Inspired, Le Bris scaled it up large enough to hold him, which turned into a wingspan of 50 feet, but a body (the actual word "fuselage" hadn’t been invented yet) barely 13.5 feet in length. When he finished, a windy Sunday morning in 1857, Le Bris lashed his Albatross to a horse cart with a slipknot and had the cart driver trot the horse directly into the 10-knot wind. As the cart picked up speed, the Albatross started lifting off, and Le Bris tugged on the rope, trying to release the bird from its Earthly burden. The slipknot refused to slip, however, and the Albatross still lifted, pulling the cart with it like a kite’s tail. Now relieved of the weight, the horse galloped away, and the cart disintegrated, entangling the driver in the rope.
The Albatross shot 300 feet into the air (according to Le Bris), dragging the screaming driver with it. Le Bris said he descended and gently laid the driver on the ground, but now relieved of its tail and longitudinal stability, the Albatross swiftly pitched up and down—crushing a wing when it hit the ground. Still jazzed up, Le Bris rebuilt the wing and tried again, but with a different approach—this time suspending the Albatross from a mast he erected on the cliff overlooking a 100-foot-deep quarry. Le Bris unhooked the Albatross and, without the driver hanging on for dear life—or, speaking more aerodynamically, without longitudinal stability—the Albatross behaved in the same way, oscillating into the bottom of the pit, breaking Le Bris’ leg and killing any more interest he had in resurrecting the Albatross.
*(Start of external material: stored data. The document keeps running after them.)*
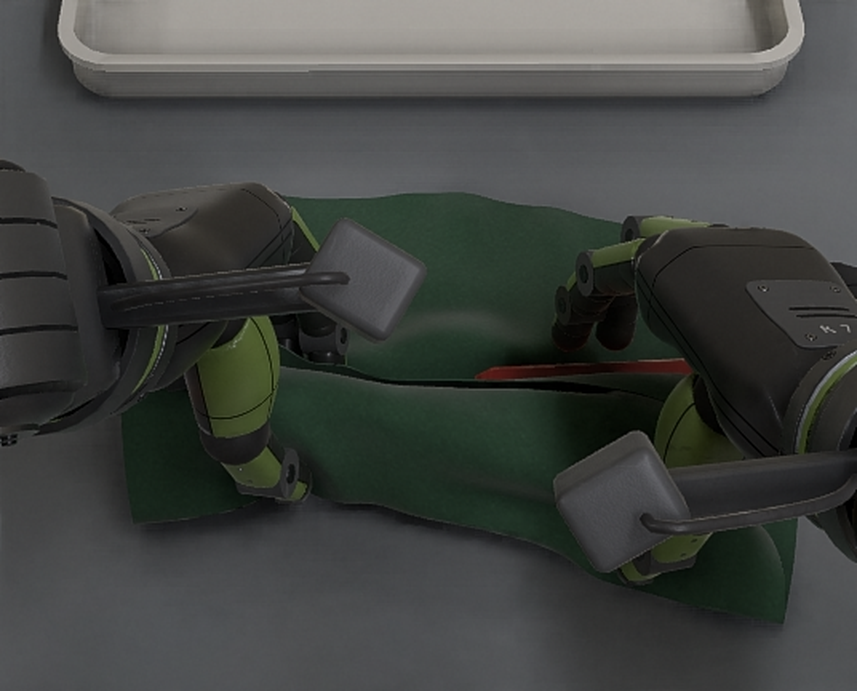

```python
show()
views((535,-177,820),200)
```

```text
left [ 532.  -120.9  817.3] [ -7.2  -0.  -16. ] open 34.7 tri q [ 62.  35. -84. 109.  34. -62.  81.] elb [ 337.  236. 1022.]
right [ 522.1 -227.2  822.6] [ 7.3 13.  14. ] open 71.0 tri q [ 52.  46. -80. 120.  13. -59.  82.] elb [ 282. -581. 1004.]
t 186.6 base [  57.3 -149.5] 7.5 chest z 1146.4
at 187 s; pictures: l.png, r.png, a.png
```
At the end of that century another birdman, Otto Lilienthal, began build
ing stubby gliders that also were all wing and tail, controlled by the German throwing his weight around. One of Lilienthal’s gliders stalled and he died after a crash that broke his back. Control was the biggest problem—Lilienthal's body was the only movable control surface his glider had—but if he’d had a little more longitudinal stability, it would have helped lend some balance to the act.
Forty-three years after Le Bris, the Wright brothers began traveling to Kitty Hawk every summer, building a series of ever-more-refined gliders. The first summer, 1900, they assembled a rudderless glider, more wing than anything, that turned out too small to support a man. They flew it like a box kite anyway, because they wanted to test their wing-warping system, in which the wing flexed to control roll; that was their focus, above powered flight and above longitudinal stability. A year later the brothers built a second glider (which could carry one of them); then the third, now perfected enough to build the famous one with the engine and two propellers, and, well, the rest is history.
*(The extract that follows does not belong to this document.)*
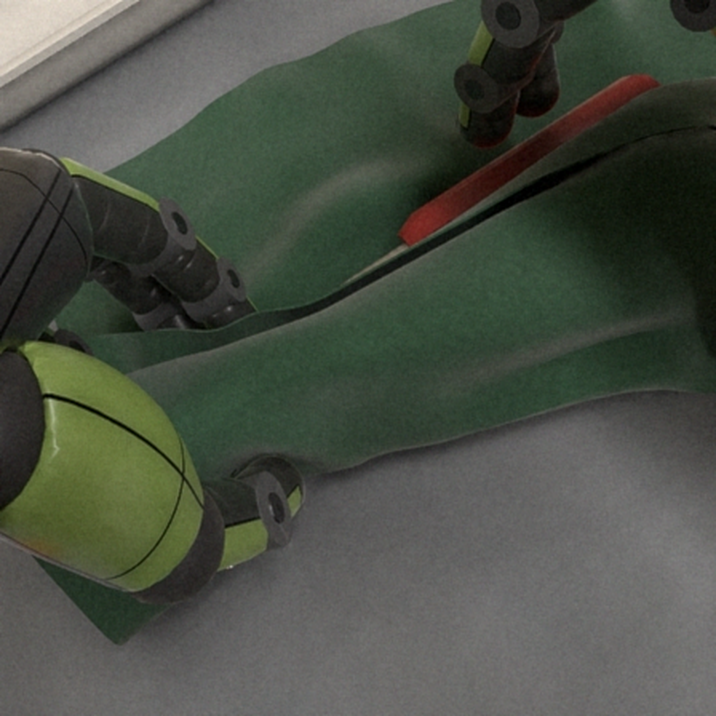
The subsequent airplane, which resembled the brothers’ first, wasn’t longitudinally stable, but the third, longer one in 1905 was—although in a turn, the nose slipped sideways. They mounted canvas half-circles on the front elevator and that prevented the slip. Since the half-circles resembled the blinkers on a horse’s bridle, they called them blinkers.
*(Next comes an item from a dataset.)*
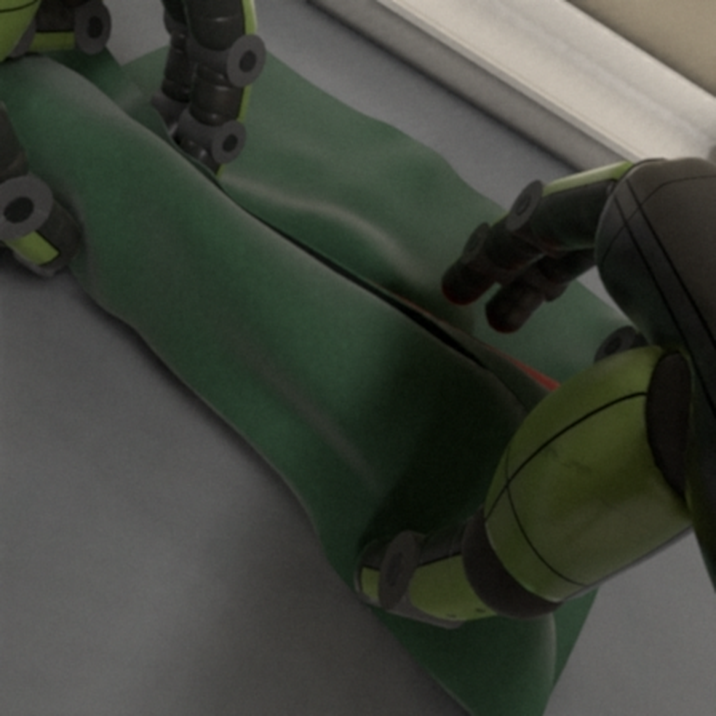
Louis Blériot copied their blinkers, only before he learned that his little airplane, the Blériot XI, didn’t need them because its engine was in the nose, and the forward fuselage was covered with canvas past the pilot’s seat. It was the no-slip, longitudinally stable airframe. After the famous 1909 cruise across the English Channel, the Blériot XI became the first airplane to be widely sold and manufactured and copied. The platform advocated by the Wrights—the pusher engine with its unstable, aft center-of-gravity—fell from favor; that eliminated any need for exposed aft longerons to accommodate whirling propellers and supporting the tail surfaces. Now the entire fuselage except the cockpit was covered with canvas, protecting the control wires from dirt and foreign-object damage.
But the engines were still lubricated with castor oil.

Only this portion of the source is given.